Saturday, July 17, 2004

More on yellowcake and yellow journalism

[NOTE TO READERS: Blogger has revamped its interface. Alas, it seems that there are bugs. When I upoloaded this piece originally, the format of the entire site went crazy -- posts went into the links section. I'll fix things as soon as Blogger tells me what went wrong.]
 
The rightists made a massive stink out of the Senate Intelligence Committee's report which, according to the Washington Post summary, painted JoesephWilson as a liar. The Coultergeist was particularly obnoxious especially when she (falsely) referred to Valerie Plame as a CIA "benchwarmer." How many benchwarmers operate under Non-Official Cover?
 
Turns out the Post story got it wrong. From a response published in Salon:
The Washington Post story, meanwhile, took the disputed Senate report conclusions even further. It stated in its lead that Wilson was "specifically recommended for the mission by his wife ... contrary to what he has said publicly." In the interview, Wilson argued that the Post story failed to make clear that only the intelligence panel's Republicans, and not its Democrats, came to that conclusion. He said he has written a letter of protest to the Post.

The Post article also contained one acknowledged error: In trying to build a case that Wilson's Niger trip had actually bolstered the administration's claims, Schmidt wrote that Wilson had told the CIA that Iraq had tried to buy 400 tons of uranium from Niger in 1998. In fact, it was Iran that Wilson said had tried to make the purchase, as the Senate report states. The Post ran a correction.


The only serious dispute tending to impugn Wilson's version of events concerns the question of whether his wife suggested him for the job. I fail to see the importance of this issue, or how it can be used to justify Bush's infamous 16-word exercise in deception.

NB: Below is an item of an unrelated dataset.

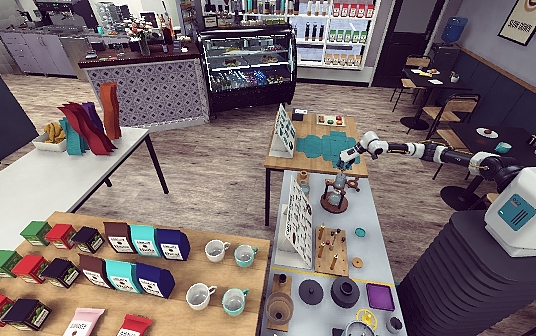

Wilson has persuasively defended his position against the blatherings of the Senate Republicans: 

The conclusion is apparently based on one anodyne quote from a memo Valerie Plame, my wife, sent to her superiors that says, "My husband has good relations with the PM [prime minister] and the former Minister of Mines (not to mention lots of French contacts), both of whom could possibly shed light on this sort of activity." There is no suggestion or recommendation in that statement that I be sent on the trip. Indeed it is little more than a recitation of my contacts and bona fides. The conclusion is reinforced by comments in the body of the report that a CPD [Counterproliferation Division] reports officer stated that "the former ambassador's wife 'offered up his name'" (page 39) and a State Department intelligence and research officer stated that the "meeting was 'apparently convened by [the former ambassador's] wife who had the idea to dispatch him to use his contacts to sort out the Iraq-Niger uranium issue."

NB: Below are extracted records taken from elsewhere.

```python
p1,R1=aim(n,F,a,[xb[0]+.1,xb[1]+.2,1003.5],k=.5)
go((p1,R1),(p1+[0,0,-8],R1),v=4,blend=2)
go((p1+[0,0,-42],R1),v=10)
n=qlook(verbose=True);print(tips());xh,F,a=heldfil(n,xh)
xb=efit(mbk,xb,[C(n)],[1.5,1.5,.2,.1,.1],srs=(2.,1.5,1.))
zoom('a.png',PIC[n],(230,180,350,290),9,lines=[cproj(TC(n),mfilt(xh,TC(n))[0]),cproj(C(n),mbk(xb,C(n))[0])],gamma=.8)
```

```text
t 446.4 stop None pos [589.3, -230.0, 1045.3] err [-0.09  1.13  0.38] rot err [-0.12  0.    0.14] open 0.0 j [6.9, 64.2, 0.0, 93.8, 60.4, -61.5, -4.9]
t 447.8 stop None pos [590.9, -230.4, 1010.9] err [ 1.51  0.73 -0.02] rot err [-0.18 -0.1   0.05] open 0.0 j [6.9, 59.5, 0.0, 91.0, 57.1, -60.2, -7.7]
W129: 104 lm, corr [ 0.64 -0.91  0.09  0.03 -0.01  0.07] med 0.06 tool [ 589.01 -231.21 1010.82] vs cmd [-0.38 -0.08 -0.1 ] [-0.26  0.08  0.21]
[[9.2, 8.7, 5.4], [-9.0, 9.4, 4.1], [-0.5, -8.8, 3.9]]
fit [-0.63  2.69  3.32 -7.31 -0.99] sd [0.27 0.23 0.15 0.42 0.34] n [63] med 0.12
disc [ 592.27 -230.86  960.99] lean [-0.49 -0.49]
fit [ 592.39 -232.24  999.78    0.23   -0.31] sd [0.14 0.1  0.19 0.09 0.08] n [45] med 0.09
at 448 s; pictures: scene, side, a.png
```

In fact, Valerie was not in the meeting at which the subject of my trip was raised. Neither was the CPD reports officer. After having escorted me into the room, she [Valerie] departed the meeting to avoid even the appearance of conflict of interest. It was at that meeting where the question of my traveling to Niger was broached with me for the first time and came only after a thorough discussion of what the participants did and did not know about the subject.


 
Needless to say, conservative "journalists" refused to wait to hear this side of the story before pronouncing Wilson a liar.
 
Other rightists have tried to defend those 16 words by pointing to the U.K.'s Butler report. That report was damningly harsh on the deceptive intelligence leading up to the war (a side of the story ignored by G.O.P. propagandists), but it did claim that Britain had agents-in-place within Iraq whose information tended to buttress the Niger story.
 
The Los Angeles Times and other news outlets have called into question the reliability of this data -- data which persuaded neither the CIA nor any other non-British intelligence agency. We have no independent way of knowing who these "inside" individuals were or what position they hoped to gain in post-war Iraq. They may well have presumed (not at all unreasonably) that Chalabi would be running the place. Many believe that Chalabi's INC, which was running a fake document shop, put together the Niger forgeries in the first place.
 
Defectors and agents-in-place have a long history of telling their secret paymasters what they think the paymasters want to hear. Doubt it? Do some Google research. Start by typing in the names "Angleton"and "Golitsyn." 
 
There are three major reasons for presuming that the whole "yellowcake" tale was never anything but a scam:
 
1. Bush distanced himself from the story and had DCI Tenet fall on his sword, even though Tenet was not really responsible. If those 16 words were verifiably true, why would Bush act embarrassed by them? Why not embrace them?
 
2. Niger's uranium is controlled by an international cartel. Any alleged discussion between Saddam Hussein's representatives and a Nigerian official simply would not have mattered.
 
3. If the story was something other than disinformation, why was it "proven" by demonstrably forged documentation? A factual allegation does not require forged evidence.